Their discovery-learning programs foster an early love of the natural world and an eagerness to enjoy the great outdoors. Addressing science illiteracy at an early age builds an educated and informed society one child at a time. A prominent example of discovery learning is the Mighty Acorns Club, held from September to May on the third Thursday of each month. Mighty Acorns invites children to explore the natural world through interactive games, puzzles, and activities. This program is held in the museum and spurs exploration of the backyard and nearby woods, fields, and pond.

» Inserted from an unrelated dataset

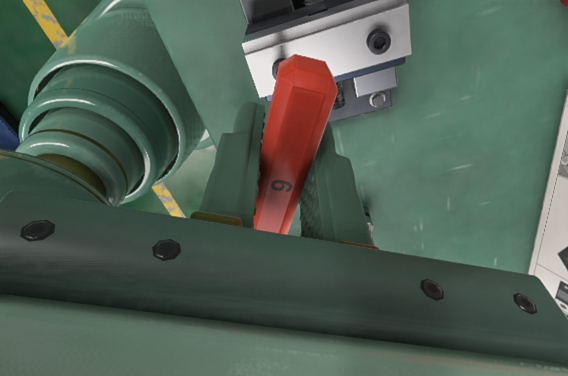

More recently, some of the museum's educational programs have grown to include school group tours, hour-long learning sessions, and long-term naturalist and docent residencies. Collaborations with teachers and administrators throughout the area have helped the museum become an authoritative learning resource. The museum also offers special programs for homeschooled students.

"Visitors can crawl through an underground bear den; dig for fossils; find out about bats, bees, and catamounts; and learn about animal adaptations by dressing up as their favorite creature," King said. "Outdoors, wander in our wildlife garden, build a fairy house and catch a glimpse of passing butterflies and our resident honeybees out collecting nectar."

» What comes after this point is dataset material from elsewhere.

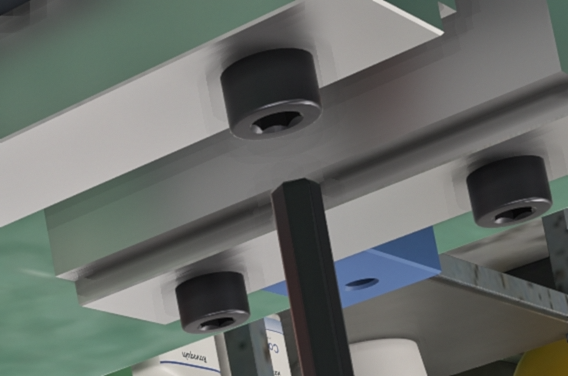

A flagship activity at the museum, the Fairy House Festival delivers a memorable experience for young and old alike. Visitors relish the opportunity to discover the inherent beauty and necessity of nature. Held in late September over the course of two full days, the festival brings hundreds of visitors to a half-mile nature path sprinkled with fairy houses adorned with acorn caps and shelf fungi tables. Visitors return to the museum to create their own fairy dwellings in the gardens with crafts, face painting, and bubbles among other tools.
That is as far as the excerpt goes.